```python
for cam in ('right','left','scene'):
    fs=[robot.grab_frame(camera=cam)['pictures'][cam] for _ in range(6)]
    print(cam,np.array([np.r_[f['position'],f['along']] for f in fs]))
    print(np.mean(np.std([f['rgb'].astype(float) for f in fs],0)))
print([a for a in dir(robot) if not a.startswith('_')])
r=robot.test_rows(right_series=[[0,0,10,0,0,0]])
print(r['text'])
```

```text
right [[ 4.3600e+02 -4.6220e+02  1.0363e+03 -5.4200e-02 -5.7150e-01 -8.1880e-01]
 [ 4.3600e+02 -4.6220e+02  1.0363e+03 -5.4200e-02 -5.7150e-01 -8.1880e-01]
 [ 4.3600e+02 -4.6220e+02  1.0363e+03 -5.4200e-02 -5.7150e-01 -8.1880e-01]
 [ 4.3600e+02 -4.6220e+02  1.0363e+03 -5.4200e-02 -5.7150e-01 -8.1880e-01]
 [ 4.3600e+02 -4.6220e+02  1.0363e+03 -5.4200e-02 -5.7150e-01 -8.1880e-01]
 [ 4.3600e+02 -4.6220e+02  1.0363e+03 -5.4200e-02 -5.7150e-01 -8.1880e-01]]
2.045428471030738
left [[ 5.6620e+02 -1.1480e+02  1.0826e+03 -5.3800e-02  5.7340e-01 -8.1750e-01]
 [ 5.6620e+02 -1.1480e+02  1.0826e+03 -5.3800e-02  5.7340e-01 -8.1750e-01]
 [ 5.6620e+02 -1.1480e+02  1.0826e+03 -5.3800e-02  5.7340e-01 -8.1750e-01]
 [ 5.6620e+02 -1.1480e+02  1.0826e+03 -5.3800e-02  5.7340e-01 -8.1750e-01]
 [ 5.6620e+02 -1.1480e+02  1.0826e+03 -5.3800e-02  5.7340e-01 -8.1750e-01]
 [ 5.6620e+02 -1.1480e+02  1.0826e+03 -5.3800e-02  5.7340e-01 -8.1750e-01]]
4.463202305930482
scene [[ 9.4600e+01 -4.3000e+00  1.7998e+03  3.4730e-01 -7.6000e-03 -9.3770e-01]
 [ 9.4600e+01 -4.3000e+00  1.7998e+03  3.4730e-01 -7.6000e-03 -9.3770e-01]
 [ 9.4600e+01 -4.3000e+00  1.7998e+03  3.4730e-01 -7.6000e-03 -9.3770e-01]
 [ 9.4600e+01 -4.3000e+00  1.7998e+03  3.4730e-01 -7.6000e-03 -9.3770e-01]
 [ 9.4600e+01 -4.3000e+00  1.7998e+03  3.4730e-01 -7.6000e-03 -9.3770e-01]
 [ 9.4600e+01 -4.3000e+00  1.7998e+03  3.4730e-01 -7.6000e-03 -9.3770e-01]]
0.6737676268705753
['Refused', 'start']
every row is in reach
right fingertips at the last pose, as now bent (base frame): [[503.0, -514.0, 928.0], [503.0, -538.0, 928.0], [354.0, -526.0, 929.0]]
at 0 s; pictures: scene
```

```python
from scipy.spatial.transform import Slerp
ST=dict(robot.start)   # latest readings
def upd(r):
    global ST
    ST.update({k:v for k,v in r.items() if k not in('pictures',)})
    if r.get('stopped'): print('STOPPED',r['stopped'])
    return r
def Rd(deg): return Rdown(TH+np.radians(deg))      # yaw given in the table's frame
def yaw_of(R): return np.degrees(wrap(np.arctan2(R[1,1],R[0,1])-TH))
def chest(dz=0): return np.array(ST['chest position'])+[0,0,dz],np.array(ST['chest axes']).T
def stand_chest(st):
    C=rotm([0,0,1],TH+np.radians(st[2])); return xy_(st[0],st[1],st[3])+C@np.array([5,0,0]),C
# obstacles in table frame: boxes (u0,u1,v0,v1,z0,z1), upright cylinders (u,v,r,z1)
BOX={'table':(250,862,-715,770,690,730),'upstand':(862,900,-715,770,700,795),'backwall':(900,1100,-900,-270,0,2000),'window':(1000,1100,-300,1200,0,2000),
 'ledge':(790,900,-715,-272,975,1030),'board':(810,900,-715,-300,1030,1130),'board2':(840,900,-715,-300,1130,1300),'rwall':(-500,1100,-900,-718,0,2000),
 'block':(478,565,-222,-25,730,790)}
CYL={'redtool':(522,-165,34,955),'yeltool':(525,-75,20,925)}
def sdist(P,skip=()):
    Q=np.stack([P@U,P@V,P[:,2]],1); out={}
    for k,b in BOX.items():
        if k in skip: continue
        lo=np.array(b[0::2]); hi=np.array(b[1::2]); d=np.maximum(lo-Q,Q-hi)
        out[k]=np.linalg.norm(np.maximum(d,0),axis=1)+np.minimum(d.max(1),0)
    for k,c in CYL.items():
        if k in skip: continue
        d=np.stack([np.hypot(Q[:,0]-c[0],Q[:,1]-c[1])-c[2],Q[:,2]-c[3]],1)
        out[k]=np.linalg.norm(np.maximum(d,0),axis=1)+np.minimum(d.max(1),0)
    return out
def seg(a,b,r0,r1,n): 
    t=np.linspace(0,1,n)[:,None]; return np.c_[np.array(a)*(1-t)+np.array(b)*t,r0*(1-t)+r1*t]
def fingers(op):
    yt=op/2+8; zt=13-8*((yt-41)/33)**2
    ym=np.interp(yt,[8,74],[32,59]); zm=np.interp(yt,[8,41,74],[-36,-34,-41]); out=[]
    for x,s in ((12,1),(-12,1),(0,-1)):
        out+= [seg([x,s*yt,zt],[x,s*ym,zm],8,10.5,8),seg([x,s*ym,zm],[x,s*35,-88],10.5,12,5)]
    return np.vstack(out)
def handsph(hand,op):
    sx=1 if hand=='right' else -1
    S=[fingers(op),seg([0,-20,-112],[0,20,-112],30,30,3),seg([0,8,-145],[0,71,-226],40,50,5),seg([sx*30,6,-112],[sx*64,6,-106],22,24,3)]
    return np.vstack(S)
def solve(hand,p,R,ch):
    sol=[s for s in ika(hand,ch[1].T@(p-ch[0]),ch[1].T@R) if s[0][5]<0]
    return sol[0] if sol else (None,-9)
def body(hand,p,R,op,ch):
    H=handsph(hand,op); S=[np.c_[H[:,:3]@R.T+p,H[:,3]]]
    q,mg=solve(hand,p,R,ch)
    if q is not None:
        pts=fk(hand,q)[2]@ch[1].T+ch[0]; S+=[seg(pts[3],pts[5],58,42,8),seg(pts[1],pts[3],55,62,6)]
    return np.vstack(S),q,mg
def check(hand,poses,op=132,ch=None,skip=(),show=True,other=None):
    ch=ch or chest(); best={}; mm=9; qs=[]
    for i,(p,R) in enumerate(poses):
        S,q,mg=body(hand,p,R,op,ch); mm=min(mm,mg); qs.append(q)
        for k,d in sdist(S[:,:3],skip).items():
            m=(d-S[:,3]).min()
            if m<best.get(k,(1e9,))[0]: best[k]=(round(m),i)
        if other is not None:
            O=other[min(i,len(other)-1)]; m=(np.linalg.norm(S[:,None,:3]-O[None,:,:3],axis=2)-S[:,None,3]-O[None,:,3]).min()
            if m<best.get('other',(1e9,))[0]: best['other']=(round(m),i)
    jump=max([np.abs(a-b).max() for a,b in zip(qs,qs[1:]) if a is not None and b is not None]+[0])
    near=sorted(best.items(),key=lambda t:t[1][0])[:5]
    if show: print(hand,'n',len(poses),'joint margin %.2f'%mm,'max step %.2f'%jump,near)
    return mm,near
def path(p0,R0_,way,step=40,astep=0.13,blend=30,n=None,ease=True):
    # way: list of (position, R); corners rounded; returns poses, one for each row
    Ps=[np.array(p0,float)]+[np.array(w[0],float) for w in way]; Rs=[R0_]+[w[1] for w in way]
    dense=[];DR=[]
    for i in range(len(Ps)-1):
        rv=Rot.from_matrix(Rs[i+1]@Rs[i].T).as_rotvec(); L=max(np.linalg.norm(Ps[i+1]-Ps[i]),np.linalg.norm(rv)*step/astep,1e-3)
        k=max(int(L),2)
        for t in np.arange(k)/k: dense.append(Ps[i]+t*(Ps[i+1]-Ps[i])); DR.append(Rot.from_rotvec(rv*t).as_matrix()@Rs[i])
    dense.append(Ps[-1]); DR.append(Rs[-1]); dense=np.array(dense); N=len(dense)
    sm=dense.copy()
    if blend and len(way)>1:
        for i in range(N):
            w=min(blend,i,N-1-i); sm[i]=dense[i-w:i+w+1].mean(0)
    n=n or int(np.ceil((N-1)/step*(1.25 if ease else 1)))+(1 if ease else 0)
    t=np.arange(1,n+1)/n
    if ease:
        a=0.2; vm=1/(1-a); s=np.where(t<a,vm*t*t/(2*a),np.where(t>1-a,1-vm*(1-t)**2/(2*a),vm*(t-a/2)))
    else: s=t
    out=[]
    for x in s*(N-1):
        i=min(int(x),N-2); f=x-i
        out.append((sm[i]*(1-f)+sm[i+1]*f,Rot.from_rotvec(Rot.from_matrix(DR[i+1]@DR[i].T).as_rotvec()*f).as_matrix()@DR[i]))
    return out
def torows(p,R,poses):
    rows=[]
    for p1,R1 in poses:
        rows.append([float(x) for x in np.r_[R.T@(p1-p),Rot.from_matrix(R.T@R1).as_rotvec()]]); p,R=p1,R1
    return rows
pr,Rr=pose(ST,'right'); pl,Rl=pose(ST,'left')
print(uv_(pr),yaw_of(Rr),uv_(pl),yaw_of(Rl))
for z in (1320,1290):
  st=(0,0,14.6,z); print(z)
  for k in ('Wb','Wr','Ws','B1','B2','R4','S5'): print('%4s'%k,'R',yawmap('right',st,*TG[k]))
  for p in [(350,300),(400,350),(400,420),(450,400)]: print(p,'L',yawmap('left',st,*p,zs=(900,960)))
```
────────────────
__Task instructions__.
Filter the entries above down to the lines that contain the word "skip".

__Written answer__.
def sdist(P,skip=()):
        if k in skip: continue
        if k in skip: continue
def check(hand,poses,op=132,ch=None,skip=(),show=True,other=None):
        for k,d in sdist(S[:,:3],skip).items():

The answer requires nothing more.